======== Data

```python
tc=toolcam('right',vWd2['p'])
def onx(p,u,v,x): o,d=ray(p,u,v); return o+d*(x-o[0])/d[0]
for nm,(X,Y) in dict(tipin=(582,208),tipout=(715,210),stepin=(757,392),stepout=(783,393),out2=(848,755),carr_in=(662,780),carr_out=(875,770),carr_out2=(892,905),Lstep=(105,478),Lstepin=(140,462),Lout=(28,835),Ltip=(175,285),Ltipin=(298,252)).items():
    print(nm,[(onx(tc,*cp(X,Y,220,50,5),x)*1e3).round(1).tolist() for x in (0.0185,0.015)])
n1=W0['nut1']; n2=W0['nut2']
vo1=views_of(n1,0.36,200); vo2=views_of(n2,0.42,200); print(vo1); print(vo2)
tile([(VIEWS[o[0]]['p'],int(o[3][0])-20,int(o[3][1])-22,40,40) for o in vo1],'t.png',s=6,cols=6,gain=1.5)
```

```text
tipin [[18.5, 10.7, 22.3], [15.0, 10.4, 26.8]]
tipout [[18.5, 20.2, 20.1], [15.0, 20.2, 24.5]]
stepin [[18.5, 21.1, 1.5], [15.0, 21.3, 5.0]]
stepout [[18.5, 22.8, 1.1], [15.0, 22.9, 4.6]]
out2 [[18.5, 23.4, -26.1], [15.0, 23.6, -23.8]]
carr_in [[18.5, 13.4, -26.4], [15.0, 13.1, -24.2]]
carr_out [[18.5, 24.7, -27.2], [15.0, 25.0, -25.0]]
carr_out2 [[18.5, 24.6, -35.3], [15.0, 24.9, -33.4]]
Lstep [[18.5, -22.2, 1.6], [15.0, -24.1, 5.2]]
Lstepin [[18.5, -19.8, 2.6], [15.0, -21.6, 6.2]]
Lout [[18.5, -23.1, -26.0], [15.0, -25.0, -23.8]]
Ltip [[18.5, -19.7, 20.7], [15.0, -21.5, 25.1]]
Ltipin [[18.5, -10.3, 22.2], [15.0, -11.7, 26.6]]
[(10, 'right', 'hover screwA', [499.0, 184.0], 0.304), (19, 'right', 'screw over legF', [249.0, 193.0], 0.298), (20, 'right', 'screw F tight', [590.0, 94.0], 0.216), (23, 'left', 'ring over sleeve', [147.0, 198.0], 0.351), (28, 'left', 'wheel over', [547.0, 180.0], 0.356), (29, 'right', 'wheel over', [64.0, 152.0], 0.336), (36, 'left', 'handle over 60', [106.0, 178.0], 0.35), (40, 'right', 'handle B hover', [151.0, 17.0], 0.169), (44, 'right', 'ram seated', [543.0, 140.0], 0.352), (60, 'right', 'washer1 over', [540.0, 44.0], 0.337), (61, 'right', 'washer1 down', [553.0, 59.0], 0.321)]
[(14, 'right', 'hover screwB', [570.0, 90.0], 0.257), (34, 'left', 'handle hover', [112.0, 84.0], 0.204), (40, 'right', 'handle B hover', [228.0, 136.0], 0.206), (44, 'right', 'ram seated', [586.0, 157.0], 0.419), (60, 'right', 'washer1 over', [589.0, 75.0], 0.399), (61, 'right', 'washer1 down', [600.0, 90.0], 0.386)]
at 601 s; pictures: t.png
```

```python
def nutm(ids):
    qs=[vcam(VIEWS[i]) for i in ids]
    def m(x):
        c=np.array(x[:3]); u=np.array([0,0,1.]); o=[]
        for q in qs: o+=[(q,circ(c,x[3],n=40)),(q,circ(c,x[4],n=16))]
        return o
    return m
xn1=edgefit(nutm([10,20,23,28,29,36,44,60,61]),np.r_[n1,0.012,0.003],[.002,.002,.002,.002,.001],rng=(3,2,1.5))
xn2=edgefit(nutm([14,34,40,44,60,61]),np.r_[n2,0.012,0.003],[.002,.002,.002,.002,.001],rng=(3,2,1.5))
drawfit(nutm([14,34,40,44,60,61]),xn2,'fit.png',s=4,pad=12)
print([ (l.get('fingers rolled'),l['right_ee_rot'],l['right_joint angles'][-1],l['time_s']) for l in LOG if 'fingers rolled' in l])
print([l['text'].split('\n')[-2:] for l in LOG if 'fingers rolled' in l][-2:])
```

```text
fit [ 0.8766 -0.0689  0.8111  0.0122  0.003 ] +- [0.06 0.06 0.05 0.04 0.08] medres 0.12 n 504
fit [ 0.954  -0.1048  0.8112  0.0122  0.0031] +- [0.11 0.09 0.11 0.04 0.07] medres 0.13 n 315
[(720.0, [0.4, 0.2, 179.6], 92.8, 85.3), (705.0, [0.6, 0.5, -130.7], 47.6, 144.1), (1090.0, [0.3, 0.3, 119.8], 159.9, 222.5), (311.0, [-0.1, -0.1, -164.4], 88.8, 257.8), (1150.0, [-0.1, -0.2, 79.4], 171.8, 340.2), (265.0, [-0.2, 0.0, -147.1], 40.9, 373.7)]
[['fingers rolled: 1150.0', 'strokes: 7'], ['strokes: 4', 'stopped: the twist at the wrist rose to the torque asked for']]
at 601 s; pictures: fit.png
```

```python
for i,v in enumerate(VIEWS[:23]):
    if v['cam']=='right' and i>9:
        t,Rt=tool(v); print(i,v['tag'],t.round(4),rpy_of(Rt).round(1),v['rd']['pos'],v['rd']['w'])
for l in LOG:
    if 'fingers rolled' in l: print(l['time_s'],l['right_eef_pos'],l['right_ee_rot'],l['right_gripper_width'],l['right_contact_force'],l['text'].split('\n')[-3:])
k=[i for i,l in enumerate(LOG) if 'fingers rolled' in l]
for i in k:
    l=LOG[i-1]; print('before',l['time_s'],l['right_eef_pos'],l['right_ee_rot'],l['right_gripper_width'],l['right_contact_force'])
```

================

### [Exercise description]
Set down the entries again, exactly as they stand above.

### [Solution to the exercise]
```python
tc=toolcam('right',vWd2['p'])
def onx(p,u,v,x): o,d=ray(p,u,v); return o+d*(x-o[0])/d[0]
for nm,(X,Y) in dict(tipin=(582,208),tipout=(715,210),stepin=(757,392),stepout=(783,393),out2=(848,755),carr_in=(662,780),carr_out=(875,770),carr_out2=(892,905),Lstep=(105,478),Lstepin=(140,462),Lout=(28,835),Ltip=(175,285),Ltipin=(298,252)).items():
    print(nm,[(onx(tc,*cp(X,Y,220,50,5),x)*1e3).round(1).tolist() for x in (0.0185,0.015)])
n1=W0['nut1']; n2=W0['nut2']
vo1=views_of(n1,0.36,200); vo2=views_of(n2,0.42,200); print(vo1); print(vo2)
tile([(VIEWS[o[0]]['p'],int(o[3][0])-20,int(o[3][1])-22,40,40) for o in vo1],'t.png',s=6,cols=6,gain=1.5)
```

```text
tipin [[18.5, 10.7, 22.3], [15.0, 10.4, 26.8]]
tipout [[18.5, 20.2, 20.1], [15.0, 20.2, 24.5]]
stepin [[18.5, 21.1, 1.5], [15.0, 21.3, 5.0]]
stepout [[18.5, 22.8, 1.1], [15.0, 22.9, 4.6]]
out2 [[18.5, 23.4, -26.1], [15.0, 23.6, -23.8]]
carr_in [[18.5, 13.4, -26.4], [15.0, 13.1, -24.2]]
carr_out [[18.5, 24.7, -27.2], [15.0, 25.0, -25.0]]
carr_out2 [[18.5, 24.6, -35.3], [15.0, 24.9, -33.4]]
Lstep [[18.5, -22.2, 1.6], [15.0, -24.1, 5.2]]
Lstepin [[18.5, -19.8, 2.6], [15.0, -21.6, 6.2]]
Lout [[18.5, -23.1, -26.0], [15.0, -25.0, -23.8]]
Ltip [[18.5, -19.7, 20.7], [15.0, -21.5, 25.1]]
Ltipin [[18.5, -10.3, 22.2], [15.0, -11.7, 26.6]]
[(10, 'right', 'hover screwA', [499.0, 184.0], 0.304), (19, 'right', 'screw over legF', [249.0, 193.0], 0.298), (20, 'right', 'screw F tight', [590.0, 94.0], 0.216), (23, 'left', 'ring over sleeve', [147.0, 198.0], 0.351), (28, 'left', 'wheel over', [547.0, 180.0], 0.356), (29, 'right', 'wheel over', [64.0, 152.0], 0.336), (36, 'left', 'handle over 60', [106.0, 178.0], 0.35), (40, 'right', 'handle B hover', [151.0, 17.0], 0.169), (44, 'right', 'ram seated', [543.0, 140.0], 0.352), (60, 'right', 'washer1 over', [540.0, 44.0], 0.337), (61, 'right', 'washer1 down', [553.0, 59.0], 0.321)]
[(14, 'right', 'hover screwB', [570.0, 90.0], 0.257), (34, 'left', 'handle hover', [112.0, 84.0], 0.204), (40, 'right', 'handle B hover', [228.0, 136.0], 0.206), (44, 'right', 'ram seated', [586.0, 157.0], 0.419), (60, 'right', 'washer1 over', [589.0, 75.0], 0.399), (61, 'right', 'washer1 down', [600.0, 90.0], 0.386)]
at 601 s; pictures: t.png
```

```python
def nutm(ids):
    qs=[vcam(VIEWS[i]) for i in ids]
    def m(x):
        c=np.array(x[:3]); u=np.array([0,0,1.]); o=[]
        for q in qs: o+=[(q,circ(c,x[3],n=40)),(q,circ(c,x[4],n=16))]
        return o
    return m
xn1=edgefit(nutm([10,20,23,28,29,36,44,60,61]),np.r_[n1,0.012,0.003],[.002,.002,.002,.002,.001],rng=(3,2,1.5))
xn2=edgefit(nutm([14,34,40,44,60,61]),np.r_[n2,0.012,0.003],[.002,.002,.002,.002,.001],rng=(3,2,1.5))
drawfit(nutm([14,34,40,44,60,61]),xn2,'fit.png',s=4,pad=12)
print([ (l.get('fingers rolled'),l['right_ee_rot'],l['right_joint angles'][-1],l['time_s']) for l in LOG if 'fingers rolled' in l])
print([l['text'].split('\n')[-2:] for l in LOG if 'fingers rolled' in l][-2:])
```

```text
fit [ 0.8766 -0.0689  0.8111  0.0122  0.003 ] +- [0.06 0.06 0.05 0.04 0.08] medres 0.12 n 504
fit [ 0.954  -0.1048  0.8112  0.0122  0.0031] +- [0.11 0.09 0.11 0.04 0.07] medres 0.13 n 315
[(720.0, [0.4, 0.2, 179.6], 92.8, 85.3), (705.0, [0.6, 0.5, -130.7], 47.6, 144.1), (1090.0, [0.3, 0.3, 119.8], 159.9, 222.5), (311.0, [-0.1, -0.1, -164.4], 88.8, 257.8), (1150.0, [-0.1, -0.2, 79.4], 171.8, 340.2), (265.0, [-0.2, 0.0, -147.1], 40.9, 373.7)]
[['fingers rolled: 1150.0', 'strokes: 7'], ['strokes: 4', 'stopped: the twist at the wrist rose to the torque asked for']]
at 601 s; pictures: fit.png
```

```python
for i,v in enumerate(VIEWS[:23]):
    if v['cam']=='right' and i>9:
        t,Rt=tool(v); print(i,v['tag'],t.round(4),rpy_of(Rt).round(1),v['rd']['pos'],v['rd']['w'])
for l in LOG:
    if 'fingers rolled' in l: print(l['time_s'],l['right_eef_pos'],l['right_ee_rot'],l['right_gripper_width'],l['right_contact_force'],l['text'].split('\n')[-3:])
k=[i for i,l in enumerate(LOG) if 'fingers rolled' in l]
for i in k:
    l=LOG[i-1]; print('before',l['time_s'],l['right_eef_pos'],l['right_ee_rot'],l['right_gripper_width'],l['right_contact_force'])
```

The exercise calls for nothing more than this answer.